Son rôle est d’occuper le temps consacré au débat public afin d’empêcher que n’ait lieu une discussion sérieuse, d’intimider les orateurs et le public par son attitude agressive et accusatrice, et de profiter de l’occasion pour diffamer et pour menacer les orateurs et les personnes chargées de l’organisation de cette activité qui reconnaît l’expérience palestinienne.

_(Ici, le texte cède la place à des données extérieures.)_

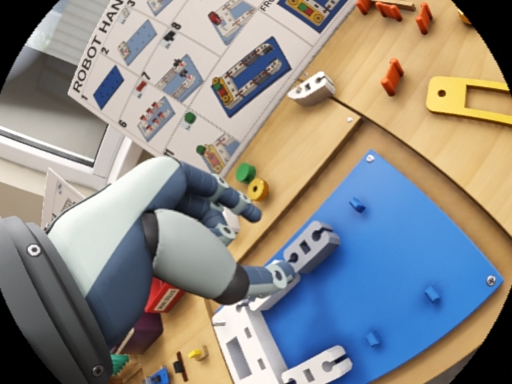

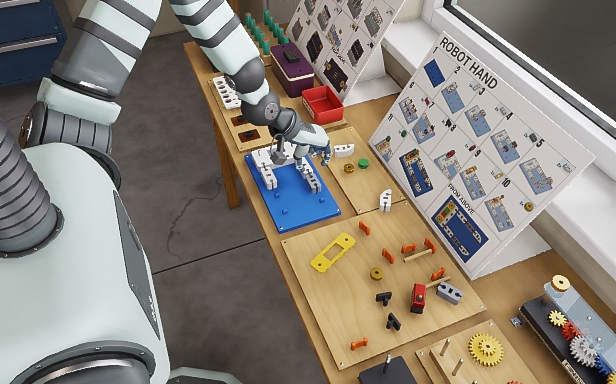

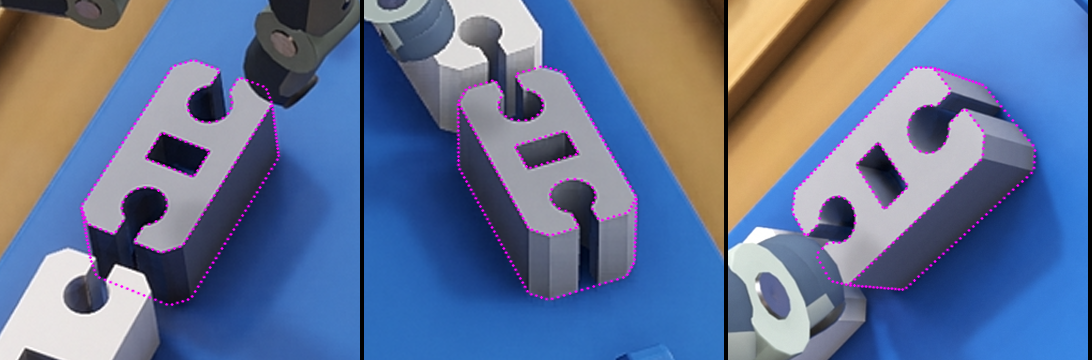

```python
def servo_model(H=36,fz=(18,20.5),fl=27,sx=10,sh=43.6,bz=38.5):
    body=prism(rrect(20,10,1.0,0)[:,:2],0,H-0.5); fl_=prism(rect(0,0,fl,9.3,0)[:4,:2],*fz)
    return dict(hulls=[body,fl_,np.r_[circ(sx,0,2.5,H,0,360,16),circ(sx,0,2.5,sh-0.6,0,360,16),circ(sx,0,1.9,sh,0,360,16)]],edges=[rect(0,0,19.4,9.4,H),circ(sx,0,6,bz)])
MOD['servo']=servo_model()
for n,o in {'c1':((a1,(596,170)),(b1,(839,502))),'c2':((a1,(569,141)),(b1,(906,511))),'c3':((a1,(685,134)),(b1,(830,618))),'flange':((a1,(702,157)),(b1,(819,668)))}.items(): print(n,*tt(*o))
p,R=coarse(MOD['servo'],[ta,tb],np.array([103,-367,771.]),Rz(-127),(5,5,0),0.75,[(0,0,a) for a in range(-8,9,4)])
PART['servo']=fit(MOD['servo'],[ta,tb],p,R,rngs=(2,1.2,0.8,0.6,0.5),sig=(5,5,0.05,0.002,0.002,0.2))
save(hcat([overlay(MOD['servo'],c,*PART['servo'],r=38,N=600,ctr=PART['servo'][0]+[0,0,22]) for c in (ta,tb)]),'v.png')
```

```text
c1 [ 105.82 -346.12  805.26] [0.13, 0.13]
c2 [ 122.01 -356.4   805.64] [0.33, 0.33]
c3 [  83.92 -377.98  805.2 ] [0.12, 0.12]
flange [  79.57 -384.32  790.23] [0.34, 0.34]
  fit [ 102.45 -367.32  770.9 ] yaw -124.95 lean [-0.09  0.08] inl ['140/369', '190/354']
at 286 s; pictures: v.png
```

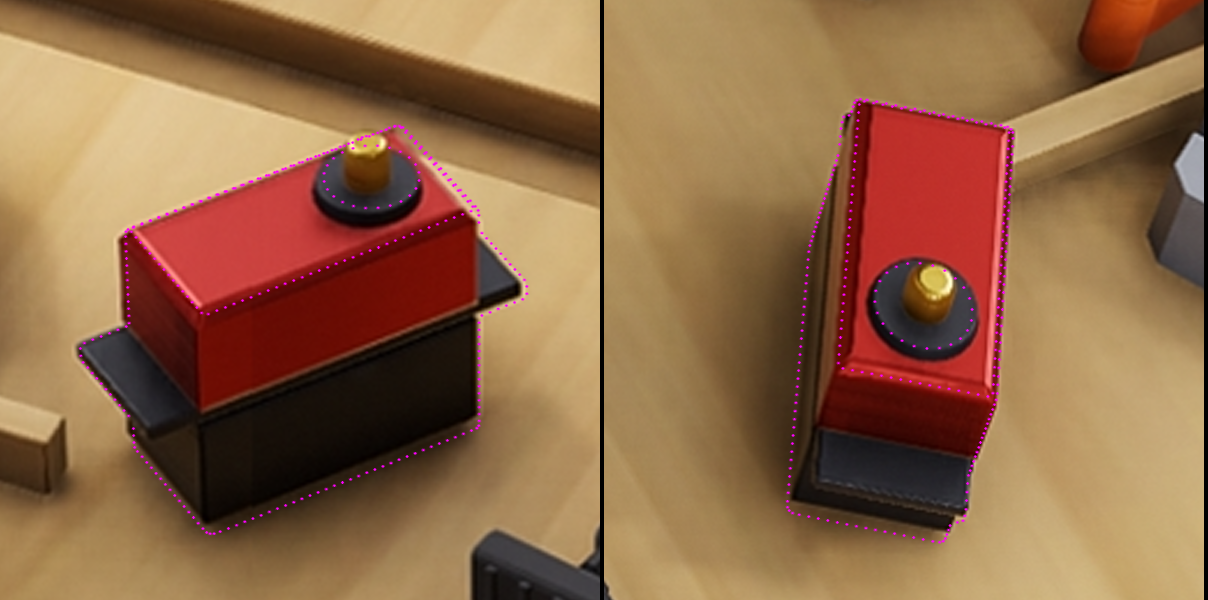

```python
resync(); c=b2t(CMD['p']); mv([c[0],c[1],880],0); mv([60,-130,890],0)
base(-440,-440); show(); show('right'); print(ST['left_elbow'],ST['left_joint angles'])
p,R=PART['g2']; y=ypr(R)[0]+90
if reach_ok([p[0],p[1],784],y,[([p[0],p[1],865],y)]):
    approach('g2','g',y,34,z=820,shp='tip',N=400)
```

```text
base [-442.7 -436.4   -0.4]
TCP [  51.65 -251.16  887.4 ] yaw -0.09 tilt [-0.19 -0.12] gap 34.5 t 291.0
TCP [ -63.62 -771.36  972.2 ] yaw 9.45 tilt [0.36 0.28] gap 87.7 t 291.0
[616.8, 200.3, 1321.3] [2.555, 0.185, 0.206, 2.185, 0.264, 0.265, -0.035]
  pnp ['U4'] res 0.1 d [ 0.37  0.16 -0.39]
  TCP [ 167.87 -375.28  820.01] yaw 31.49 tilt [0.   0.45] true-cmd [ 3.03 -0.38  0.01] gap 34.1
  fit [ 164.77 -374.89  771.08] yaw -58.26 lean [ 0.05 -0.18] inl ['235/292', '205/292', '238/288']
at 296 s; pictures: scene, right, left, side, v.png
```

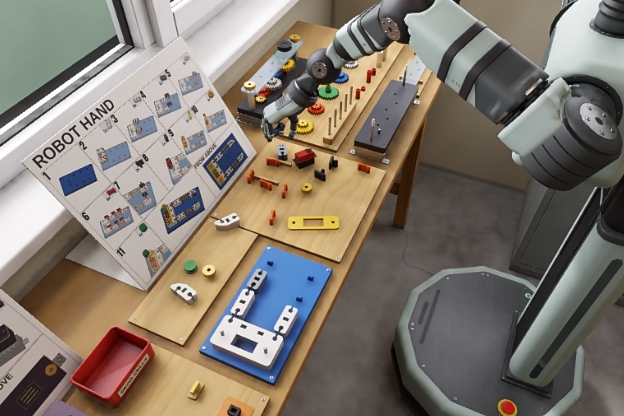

Actuellement, nous voyons bien qu’Israël se hâte d’inventer de nouvelles lois pour criminaliser et punir celles et ceux qui s’impliquent dans le BDS et qui mettent en avant les actions illégales, honteuses, d’Israël. Rien qu’en l’espace de ces derniers jours, Israël a expulsé Hugh Lanning, le président de la Campagne Solidarité Palestine pour son implication dans la critique d’Israël, et il a arrêté Kahlil Tufakji, le directeur du Centre palestinien pour les droits de l’homme (le PCHR), un expert en cartographie et colonisation.
Une liberté menacée
Pendant ce temps, les amis d’Israël en Europe et aux USA agissent, « plus royalistes que le roi », s’occupant des Palestiniens et de leurs amis internationaux, les cataloguant, tissant des mensonges pour salir leurs réputations, et les attaquant dans leurs moyens de subsistance. Partout, la puissante matraque d’Israël est brandie pour menacer quiconque ose critiquer l’occupation ou se mobiliser dans une action non violente pour aborder les violations des droits de l’homme en Palestine.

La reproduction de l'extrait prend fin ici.